4. $R^2$ and sample size last. They contextualize the result; they rarely drive the answer.

Then write your interpretation as one disciplined sentence: "Holding the other regressors fixed, a one percent increase in price is associated with a $\beta_1$ percent decrease in quantity demanded." Practice this scan on real output until a full table takes you under two minutes. That speed is what frees up time for the proof questions.

The failure modes that show up every semester

A few mistakes account for a remarkable share of lost marks:

• Memorizing formulas without knowing when assumptions break. Quoting the Gauss-Markov theorem earns nothing if you cannot spot heteroskedasticity in a scenario about income and spending.
• Confusing statistical and economic significance. A tiny coefficient can be highly significant in a large sample; say which kind of significance the question is asking about.
• Unit slips in log models. Forgetting the factor of 100 in a log-level interpretation is the single most common applied error.
• Dummy variable confusion. Always state the reference category; a coefficient on a dummy is a comparison, not a level.
• Hand-waving omitted variable bias. The direction of the bias depends on the sign of the omitted variable's effect on $y$ and its correlation with the included regressor. Work the sign out explicitly; do not guess.
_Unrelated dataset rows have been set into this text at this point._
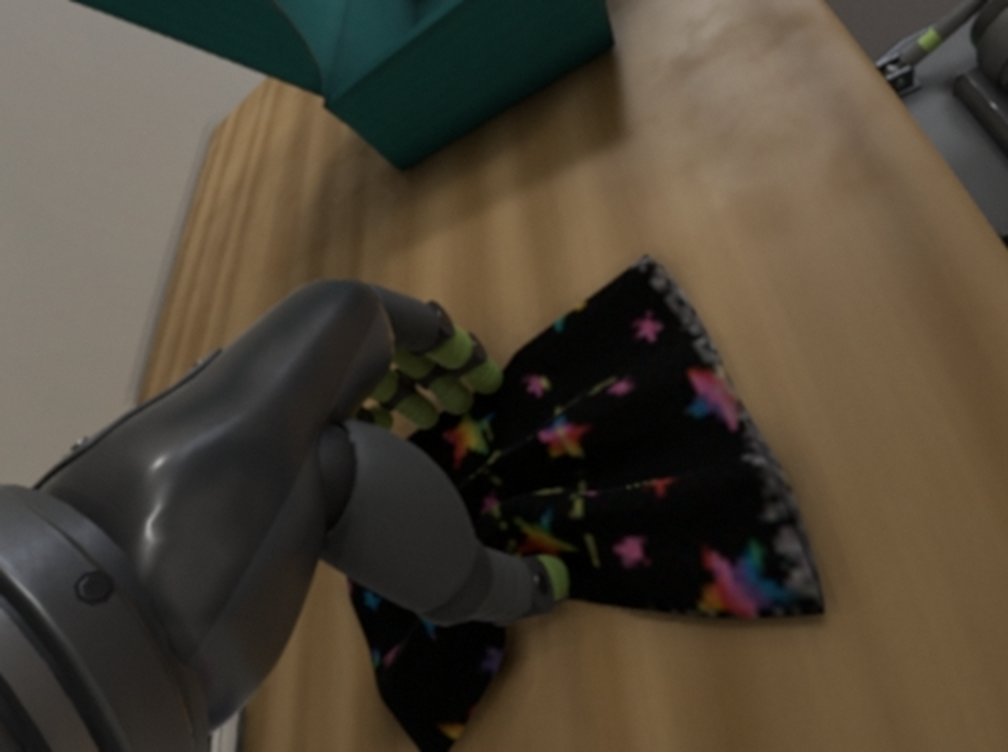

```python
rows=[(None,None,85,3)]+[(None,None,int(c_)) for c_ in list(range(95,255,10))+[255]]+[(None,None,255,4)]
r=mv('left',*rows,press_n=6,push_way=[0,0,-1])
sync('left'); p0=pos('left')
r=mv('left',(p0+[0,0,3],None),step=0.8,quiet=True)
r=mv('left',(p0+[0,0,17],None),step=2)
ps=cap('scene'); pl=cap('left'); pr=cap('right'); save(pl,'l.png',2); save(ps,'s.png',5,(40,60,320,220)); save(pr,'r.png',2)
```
Definitions, assumptions, and interpretation rules are classic retrieval-practice material. Putting them on spaced-repetition flashcards in the weeks before the exam keeps them available under pressure, and the underlying statistical machinery — distributions, tests, p-values — overlaps heavily with our statistics flashcard sets. For the broader evidence on why self-testing outperforms review, see our guide to practice testing.

The week before the exam

Keep it simple. Alternate days between theory and application: one day re-deriving the unbiasedness proof and the assumption table from memory, the next day working timed applied questions on regression output. Two or three days out, sit one full past paper under exam conditions — timed, closed book, no pausing. The point is not the score; it is finding out where you hesitate while there is still time to fix it.

The bottom line

Econometrics exams test two skills: deriving estimator properties and interpreting regression output, both under time pressure. Triage your material around estimator properties, the Gauss-Markov assumptions, hypothesis testing, and log interpretations. Then spend your hours working problems from a blank page rather than re-reading notes — the evidence on practice testing is decisive, and in this subject the gap between recognizing a derivation and reproducing one is exactly where exams are won and lost.